While the strong reactions first depressed Albert Johnston Sr., they later
propelled him into activism. He became a key speaker at NAACP events around
the country.
He and his wife became celebrities, receiving letters from people all
over the country. Even Keene enjoyed positive attention as a tolerant
community. A woman in Ohio wrote the Johnstons asking if it would be a
good place to raise her adopted son, who was black.
Despite the kindness from their neighbors, there was still some bad blood
between Dr. Johnston and the hospital. In 1966, he and his wife moved
to Hawaii. At the time, Thyra said it would be a good idea because Hawaii
was more of an ethnic melting pot.
Albert Johnston eventually made it back to Keene. When he died in 1988,
he was buried in St. Joseph's Cemetery. Thyra was buried next to him seven
years later.
Paul Johnston said his parents always had a special place in their hearts
for Keene.
While the Johnstons' story was credited with paving the way for important
discussions on race relations, it didn't happen soon enough for the Johnston
boys. All three passed as white to get into the military.
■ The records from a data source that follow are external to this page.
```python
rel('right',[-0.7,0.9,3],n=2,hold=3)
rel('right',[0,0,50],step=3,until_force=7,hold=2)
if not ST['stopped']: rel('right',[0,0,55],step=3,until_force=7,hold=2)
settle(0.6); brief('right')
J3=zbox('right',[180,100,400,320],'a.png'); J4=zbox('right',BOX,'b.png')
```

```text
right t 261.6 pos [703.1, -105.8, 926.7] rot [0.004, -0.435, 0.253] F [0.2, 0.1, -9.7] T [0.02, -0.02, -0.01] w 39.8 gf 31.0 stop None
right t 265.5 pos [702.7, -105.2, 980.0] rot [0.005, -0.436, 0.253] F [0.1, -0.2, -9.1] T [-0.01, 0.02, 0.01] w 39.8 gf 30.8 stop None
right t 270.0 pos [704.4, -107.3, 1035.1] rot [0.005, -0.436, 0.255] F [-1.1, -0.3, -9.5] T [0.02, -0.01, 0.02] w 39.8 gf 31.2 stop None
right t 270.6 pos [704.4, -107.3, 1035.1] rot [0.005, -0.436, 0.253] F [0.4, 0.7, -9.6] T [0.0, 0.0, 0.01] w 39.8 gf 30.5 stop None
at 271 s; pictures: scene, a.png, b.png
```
Even today, Paul Johnston's neighbors don't know he is part-black, although
he says he would tell them if he was asked.
While passing isn't as necessary as it once was, it's still common, Johnston
said.
"I know plenty of people who still pass," he said.
And just as racial secrecy still exists, it also still has the power to
shock. Just two weeks ago, a 78-year-old woman launched a thousand headlines
with her admission she was the daughter of the late Sen. Strom Thurmond
of South Carolina. He was a champion of segregation and an opponent of
civil rights legislation. She was half-black.
As Paul Johnston said, it's not the act so much as the revelation that
really shocks.
"My was family wasn't unique for passing," he said. "They
were unique for telling people about it."